Au regard de la philosophie, le non philosophique se présente comme culture. Descartes l’a dit admirablement dans un passage du Discours que nous avons tous lu et relu avec ferveur au temps de nos premiers apprentissages : « Pendant que je ne faisais que considérer les mœurs des autres hommes, je n’y trouvais guère de quoi m’assurer (…) Le plus grand profit que j’en retirais était que, voyant plusieurs choses qui, bien qu’elles nous semblent fort extravagantes et ridicules, ne laissent pas d’être communément ridicules, ne laissent pas d’être communément reçues et approuvées par d’autres grands peuples, j’apprenais à ne rien croire trop fermement de ce qui ne m’avait été persuadé que par l’exemple et par la coutume ». Au fond, nous pensons tous comme Descartes, sans l’avouer de la même manière : la culture est vérité et sens pour des sujets dispersés qui en vivent tout en ignorant le fondement de la vérité et du sens qu’ils instituent en commun. Pourtant, en retour, la philosophie ne peut envisager de fondement plus ultime qu’une communauté des esprits; et cette communauté elle ne saurait la fonder sans le secours de la culture. Cette réciprocité est tellement évidente qu’elle se retrouve dans le cercle philosophique lui-même où le consensus foncier des philosophies, bien loin d’être un accord sur des systèmes, est un dialogue ouvert où chacun prend parti selon des paramètres qui ressemblent fort à ceux de la plus vaste culture.
En somme, par sa présence concrète à nos sociétés et à nos vies, la philosophie représente une sorte de prototype idéal du débat sur la culture. Pour autant, – faut-il le répéter? – la philosophie ne devance pas la culture. Elle n’en est pas le fondement, puisqu’elle se conquiert à ses dépens. Elle n’en est pas la mémoire, car elle se souvient avant tout des moments où les traditions ont fait défaut. Elle n’a pas davantage la prétention de réduire la réunion des hommes aux dialogues où se cherche la vérité des philosophes. C’est dans les marges de la culture que la philosophie se reconnaît en tant que telle.
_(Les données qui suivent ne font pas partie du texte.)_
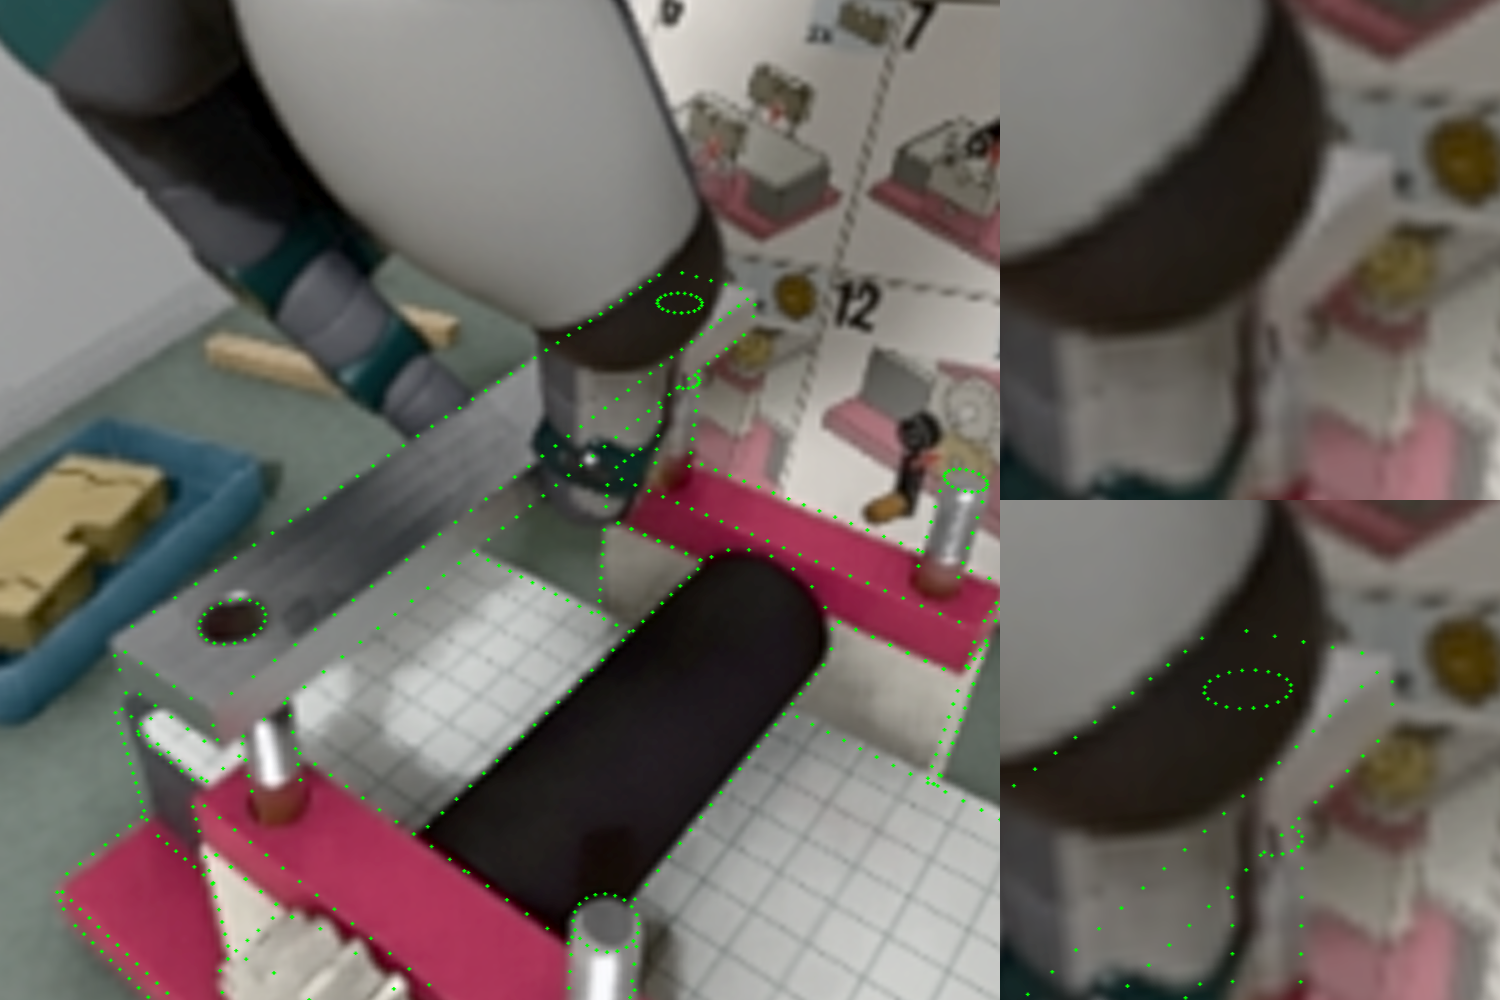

Mais, en retour, n’est-elle pas particulièrement bien placée pour entrevoir les impasses et les promesses des mutations culturelles? Dans cet exposé, j’aurai surtout insisté sur les impasses, sur l’angoisse que provoque la mutation actuelle. Reste, et voilà évidemment le plus difficile, à pressentir les voies de l’espérance. Les travaux de ce congrès y contribueront certainement.
La tâche est immense. Car il faudrait faire émerger de la crise une nouvelle conscience historique, qui soit celle de notre temps. Alors que milieux et horizons sont devenus si flous, que l’institutionnalisation gagne des emplacements de plus en plus diversifiés de la vie.
Nous ne pouvons plus écrire des philosophies de l’histoire semblables à celles du XIXe siècle. Nous ne pouvons plus rassembler des savoirs qui seront dispersés à jamais. C’est par le bas, à partir du terreau le plus humble, que nous devons recommencer. Si les milieux d’existence des hommes font défection, si leur horizon se dissipe, il faut reprendre les chemins du dialogue dont les philosophies, toutes ensemble et depuis toujours, sont le vivant exemple de culture.
Ce pourrait être le premier dessein d’une éthique pour les temps de crise. Ce pourrait être aussi la précaire mais inébranlable ambition d’une rencontre des multiples cultures que nous représentons en ce lieu. Ce pourrait être enfin, et surtout, l’anticipation de cette réconciliation du savoir et de la croyance, de la vérité et de la pertinence, de cette foi philosophique qui, en deçà des systèmes et des idéologies, nous rassemble ici aujourd’hui.
Fernand Dumont
NOTES
[i] Pierre Maxime Schuhl, Essai sur la formation de la pensée grecque, introduction historique à une étude de la philosophie platonicienne, 2e éd., P.U.F., Paris, 1949, xxii-xxiii.
[ii] Alphonse de Waelhens, La philosophie et les expériences naturelles, Martinus Nijhoff, Hugue, La Haye, 1961, 2-3.
[iii] Paul Ricoeur, Histoire et vérité, Seuil, Paris, 1975, 67.